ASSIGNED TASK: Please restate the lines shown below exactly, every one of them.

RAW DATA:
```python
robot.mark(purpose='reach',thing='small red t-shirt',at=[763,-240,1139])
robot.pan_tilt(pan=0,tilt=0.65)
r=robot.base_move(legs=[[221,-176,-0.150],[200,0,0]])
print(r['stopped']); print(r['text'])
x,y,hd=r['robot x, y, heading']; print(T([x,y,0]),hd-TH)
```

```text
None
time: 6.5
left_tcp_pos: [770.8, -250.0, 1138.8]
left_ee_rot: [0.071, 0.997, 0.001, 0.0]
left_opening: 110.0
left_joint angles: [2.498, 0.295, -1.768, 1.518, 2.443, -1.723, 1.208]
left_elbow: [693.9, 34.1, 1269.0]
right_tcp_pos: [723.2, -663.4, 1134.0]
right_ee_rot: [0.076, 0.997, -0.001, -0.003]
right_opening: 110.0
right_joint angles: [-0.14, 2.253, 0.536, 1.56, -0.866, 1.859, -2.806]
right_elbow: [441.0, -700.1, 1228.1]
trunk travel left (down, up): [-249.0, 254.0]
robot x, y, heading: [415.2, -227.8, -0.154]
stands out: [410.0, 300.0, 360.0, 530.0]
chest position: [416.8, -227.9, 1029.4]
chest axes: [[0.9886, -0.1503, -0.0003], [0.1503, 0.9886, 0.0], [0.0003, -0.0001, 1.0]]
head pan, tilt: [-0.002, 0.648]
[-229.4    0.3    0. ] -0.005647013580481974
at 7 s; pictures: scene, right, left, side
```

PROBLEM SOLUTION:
```python
robot.mark(purpose='reach',thing='small red t-shirt',at=[763,-240,1139])
robot.pan_tilt(pan=0,tilt=0.65)
r=robot.base_move(legs=[[221,-176,-0.150],[200,0,0]])
print(r['stopped']); print(r['text'])
x,y,hd=r['robot x, y, heading']; print(T([x,y,0]),hd-TH)
```

```text
None
time: 6.5
left_tcp_pos: [770.8, -250.0, 1138.8]
left_ee_rot: [0.071, 0.997, 0.001, 0.0]
left_opening: 110.0
left_joint angles: [2.498, 0.295, -1.768, 1.518, 2.443, -1.723, 1.208]
left_elbow: [693.9, 34.1, 1269.0]
right_tcp_pos: [723.2, -663.4, 1134.0]
right_ee_rot: [0.076, 0.997, -0.001, -0.003]
right_opening: 110.0
right_joint angles: [-0.14, 2.253, 0.536, 1.56, -0.866, 1.859, -2.806]
right_elbow: [441.0, -700.1, 1228.1]
trunk travel left (down, up): [-249.0, 254.0]
robot x, y, heading: [415.2, -227.8, -0.154]
stands out: [410.0, 300.0, 360.0, 530.0]
chest position: [416.8, -227.9, 1029.4]
chest axes: [[0.9886, -0.1503, -0.0003], [0.1503, 0.9886, 0.0], [0.0003, -0.0001, 1.0]]
head pan, tilt: [-0.002, 0.648]
[-229.4    0.3    0. ] -0.005647013580481974
at 7 s; pictures: scene, right, left, side
```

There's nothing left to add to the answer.